In order to act as a succinct signalling molecule, PtdIns(4,5)P₂ (PIP₂) is generated only where and when it is needed for function. PIPKI activity is modulated downstream of signalling cues such as G-proteins, tyrosine and serine phosphorylation, or other post-translational modifications. PIPKIs are targeted to discrete subcellular domains by the binding of proteins that can act as targeting factors. At these sites, PtdIns(4,5)P₂ is generated for use by its effectors. In addition, many proteins which physically associate with PIPKIs are also PtdIns(4,5)P₂ effectors. PIP, PtdInsP. An animated version of this Figure can be found at http://www.BiochemJ.org/bj/418/0247/bj4180247add.htm.

Figure 3. AP1B/PIPKIγ dependent E-cadherin exocytosis

PIPKIγ 661 acts as both a scaffolding and signalling molecule by linking E-cadherin (ECD) to AP1B, allowing for the trafficking of E-cadherin from the recycling endosome to the basolateral plasma membrane. At the plasma membrane, the exocyst complex assembles in a PtdIns(4,5)P₂-dependent manner to mediate fusion of the exocytic vesicle with the plasma membrane. Further regulation of PIPKIs and the exocyst at the site of exocytosis occur via the actions of the small G-proteins Ral, Cdc42 and Rho.

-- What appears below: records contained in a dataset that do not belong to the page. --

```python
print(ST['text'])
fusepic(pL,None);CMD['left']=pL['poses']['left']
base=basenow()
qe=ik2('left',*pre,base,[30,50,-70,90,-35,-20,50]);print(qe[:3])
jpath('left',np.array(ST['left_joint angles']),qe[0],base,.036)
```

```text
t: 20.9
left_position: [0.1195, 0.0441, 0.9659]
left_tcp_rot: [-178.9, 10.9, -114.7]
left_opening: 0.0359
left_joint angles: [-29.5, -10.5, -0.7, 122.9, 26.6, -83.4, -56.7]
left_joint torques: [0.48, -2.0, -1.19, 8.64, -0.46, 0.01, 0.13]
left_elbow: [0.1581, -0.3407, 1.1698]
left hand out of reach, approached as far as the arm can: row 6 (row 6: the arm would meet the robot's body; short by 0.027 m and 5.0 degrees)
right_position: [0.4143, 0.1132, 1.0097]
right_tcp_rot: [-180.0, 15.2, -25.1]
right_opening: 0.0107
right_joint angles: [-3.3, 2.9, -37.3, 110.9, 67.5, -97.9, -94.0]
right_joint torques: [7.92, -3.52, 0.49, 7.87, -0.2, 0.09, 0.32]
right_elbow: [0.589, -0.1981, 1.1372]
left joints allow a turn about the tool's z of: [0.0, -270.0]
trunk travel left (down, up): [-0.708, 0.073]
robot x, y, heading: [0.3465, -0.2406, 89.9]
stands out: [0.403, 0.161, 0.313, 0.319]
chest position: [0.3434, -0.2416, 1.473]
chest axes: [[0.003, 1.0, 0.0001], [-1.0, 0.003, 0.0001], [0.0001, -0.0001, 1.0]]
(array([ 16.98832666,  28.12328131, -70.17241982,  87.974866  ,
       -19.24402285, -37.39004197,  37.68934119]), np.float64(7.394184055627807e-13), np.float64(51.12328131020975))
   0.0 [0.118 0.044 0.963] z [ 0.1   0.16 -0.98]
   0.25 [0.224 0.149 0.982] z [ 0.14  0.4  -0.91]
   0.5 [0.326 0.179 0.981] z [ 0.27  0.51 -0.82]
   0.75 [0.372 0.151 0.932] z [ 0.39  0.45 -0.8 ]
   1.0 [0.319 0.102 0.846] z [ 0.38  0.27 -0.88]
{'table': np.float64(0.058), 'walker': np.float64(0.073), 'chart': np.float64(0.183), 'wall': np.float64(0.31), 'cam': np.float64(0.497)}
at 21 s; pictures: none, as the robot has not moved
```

Figure 4. Tyrosine-compared with dileucine-facilited endocytosis of E-cadherin

The facilitation of E-cadherin internalization via two individual clathrin-dependent pathways suggests that the entry into one system compared with the other must be regulated via specific cellular signals. (A) AP2-mediated E-cadherin (ECD) endocytosis via the tyrosine sorting motif (Yxxφ) and a PIPKIγ-scaffold may be the pathway in which E-cadherin could recycle back to the plasma membrane after internalization. This pathway is subject to regulation by Arf6, as Arf6 can associate with AP2 and PIPKIγ and targets both proteins to the plasma membrane. As this pathway does not require dissociation of p120-catenin for endocytosis, E-cadherin would probably remain in a stabilized complex at the recycling endosome and be quickly returned to the cell surface, rather than being sent to the lysosome. In this model, the tyrosine-sorting-motif-mediated pathway could be a mechanism for constitutive E-cadherin endocytosis, as there is no net loss in E-cadherin. (B) In contrast, stimulated dissociation of p120-catenin from E-cadherin (ECD) would open up the dileucine (LL) motif for recognition by an as-yet undefined AP complex, and the destabilized E-cadherin complex would then be endocytosed in an SNX9- and dynamin (Dyn)-dependent manner. Generation of PtdIns(4,5)P₂ by a PIPKI would likely be required to activate the AP complex and to drive dynamin and SNX9 function at the site of vesicle fission. In this system, the fate of endocytosed E-cadherin is less clear. However, the identification of the specific clathrin adaptor(s) which mediate dileucine-based E-cadherin internalization will shed light on this pathway.